Getting adults to quit smoking and preventing kids from ever starting are the best defenses against heart disease, stroke and other diseases, according to a new study.
Experts’ rankings of the top 28 evidence-based preventive services that health-care providers could offer were released Monday in a study conducted by the National Commission on Prevention Priorities and published in the Annals of Family Medicine. Understanding the impact of these services can help patients, health-care practices and policymakers put their time and money in the right places, the study authors found.
Smoking, the leading cause of preventable death in the U.S., kills about half a million Americans a year. More than 100,000 deaths annually could be prevented with smoking cessation and prevention, the authors said.
“Evidence indicates that receiving advice and help from a doctor can more than double the chance of smokers being successful at quitting,” said Michael Maciosek, senior research investigator and health economist at HealthPartners Institute for Education and Research in Minneapolis. “Trying until successful so that a patient can quit before a serious smoking-related disease sets in can extend quantity and quality of life and reduce health-care costs.”

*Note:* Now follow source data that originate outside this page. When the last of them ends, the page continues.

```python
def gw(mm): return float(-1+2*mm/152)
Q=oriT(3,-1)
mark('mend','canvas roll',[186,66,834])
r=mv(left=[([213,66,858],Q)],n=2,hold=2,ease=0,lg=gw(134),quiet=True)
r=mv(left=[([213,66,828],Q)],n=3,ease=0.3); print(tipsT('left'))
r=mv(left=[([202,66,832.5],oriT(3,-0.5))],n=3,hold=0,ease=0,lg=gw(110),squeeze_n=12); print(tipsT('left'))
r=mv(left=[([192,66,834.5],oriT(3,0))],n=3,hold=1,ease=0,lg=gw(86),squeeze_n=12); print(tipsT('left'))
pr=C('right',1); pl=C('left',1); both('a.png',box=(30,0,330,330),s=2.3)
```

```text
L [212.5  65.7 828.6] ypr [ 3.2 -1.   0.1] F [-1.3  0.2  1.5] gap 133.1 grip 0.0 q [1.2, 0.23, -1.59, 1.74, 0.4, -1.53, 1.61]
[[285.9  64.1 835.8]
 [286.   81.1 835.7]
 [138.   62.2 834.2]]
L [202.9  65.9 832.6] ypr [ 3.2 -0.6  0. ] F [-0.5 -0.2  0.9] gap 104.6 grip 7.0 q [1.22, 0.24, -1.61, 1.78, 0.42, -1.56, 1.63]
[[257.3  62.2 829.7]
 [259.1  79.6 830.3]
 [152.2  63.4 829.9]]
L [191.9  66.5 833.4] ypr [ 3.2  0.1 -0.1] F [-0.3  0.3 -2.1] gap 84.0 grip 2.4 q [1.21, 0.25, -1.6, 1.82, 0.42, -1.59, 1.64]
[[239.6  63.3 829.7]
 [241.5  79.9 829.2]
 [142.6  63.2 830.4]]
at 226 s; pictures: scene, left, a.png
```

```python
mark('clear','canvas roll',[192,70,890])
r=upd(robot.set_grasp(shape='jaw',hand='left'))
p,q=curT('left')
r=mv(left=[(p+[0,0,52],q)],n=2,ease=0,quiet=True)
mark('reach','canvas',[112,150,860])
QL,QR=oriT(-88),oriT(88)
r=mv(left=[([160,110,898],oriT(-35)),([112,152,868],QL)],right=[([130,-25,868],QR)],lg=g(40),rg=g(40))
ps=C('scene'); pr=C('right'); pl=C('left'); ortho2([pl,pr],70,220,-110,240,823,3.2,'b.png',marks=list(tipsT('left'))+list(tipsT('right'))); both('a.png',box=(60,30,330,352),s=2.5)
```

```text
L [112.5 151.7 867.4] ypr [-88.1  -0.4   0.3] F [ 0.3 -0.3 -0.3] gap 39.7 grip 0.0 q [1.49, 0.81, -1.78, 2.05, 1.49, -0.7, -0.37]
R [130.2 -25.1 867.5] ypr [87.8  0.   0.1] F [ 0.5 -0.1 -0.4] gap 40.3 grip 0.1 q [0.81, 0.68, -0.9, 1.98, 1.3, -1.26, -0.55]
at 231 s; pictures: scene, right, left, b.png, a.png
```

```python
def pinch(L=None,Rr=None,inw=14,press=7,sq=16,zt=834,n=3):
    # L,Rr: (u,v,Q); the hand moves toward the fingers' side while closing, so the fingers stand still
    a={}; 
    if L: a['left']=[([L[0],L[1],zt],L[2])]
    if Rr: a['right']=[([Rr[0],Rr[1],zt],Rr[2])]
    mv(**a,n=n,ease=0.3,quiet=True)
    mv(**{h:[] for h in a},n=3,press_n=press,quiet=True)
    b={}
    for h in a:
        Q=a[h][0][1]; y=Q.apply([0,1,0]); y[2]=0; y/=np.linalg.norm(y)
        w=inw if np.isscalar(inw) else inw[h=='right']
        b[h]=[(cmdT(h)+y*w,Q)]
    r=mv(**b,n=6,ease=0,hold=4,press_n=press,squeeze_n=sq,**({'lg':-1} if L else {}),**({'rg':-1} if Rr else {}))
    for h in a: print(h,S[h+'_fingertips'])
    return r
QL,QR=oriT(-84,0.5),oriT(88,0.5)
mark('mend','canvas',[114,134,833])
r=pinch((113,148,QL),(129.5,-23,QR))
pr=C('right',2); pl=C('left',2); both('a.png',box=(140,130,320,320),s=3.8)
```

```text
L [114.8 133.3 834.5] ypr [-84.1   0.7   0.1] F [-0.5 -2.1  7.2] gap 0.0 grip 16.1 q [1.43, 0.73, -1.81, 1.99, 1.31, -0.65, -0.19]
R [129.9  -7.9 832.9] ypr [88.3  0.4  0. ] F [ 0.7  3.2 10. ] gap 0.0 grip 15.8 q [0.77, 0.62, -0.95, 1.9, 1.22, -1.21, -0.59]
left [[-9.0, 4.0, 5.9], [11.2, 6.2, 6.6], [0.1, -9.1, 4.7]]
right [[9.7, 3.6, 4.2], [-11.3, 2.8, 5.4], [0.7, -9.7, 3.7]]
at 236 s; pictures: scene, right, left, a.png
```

Working with HealthPartners Institute researchers, the National Commission on Prevention Priorities ranked each service based on its cost-effectiveness and how well it has been proven to prevent disease.
The tobacco recommendation and childhood immunizations all scored 10 out of a possible 10 on the authors’ scoring system.
Researchers probed the value of brief, annual tobacco counseling for 4 million youth and adults, finding that it saves lives and reduces health-care costs. But only one-third of the potential health and economic benefits of counseling are actually being realized, the authors said.
Youth counseling could prevent 42,686 smoking deaths and save $225 a person in health-care costs annually, according to the study. Adult counseling could stop 69,901 smoking fatalities and save $580 a person per year.
Maciosek said patient access to smoking help has never been greater, but there’s a catch.
“The ability of clinicians to address tobacco use is threatened by pressures on primary care physicians to increase their scope while managing the same number of patients and by looming changes to health insurance policy,” he said.
Direct medical costs from smoking are estimated at $175 billion per year. Although fewer adults are smoking, 42 million adults continue the deadly habit, and in 2015, 1.6 million middle- and high-school students reported smoking in the last 30 days.
Researchers also looked at three other services to prevent cardiovascular disease: high blood pressure screening, cholesterol screening and aspirin counseling. High blood pressure services had the biggest impact, followed closely by cholesterol screening and treatment, with aspirin counseling having a lower health impact.
The National Commission on Prevention Priorities provides information to help decision makers identify prevention services and policies that maximize health benefits.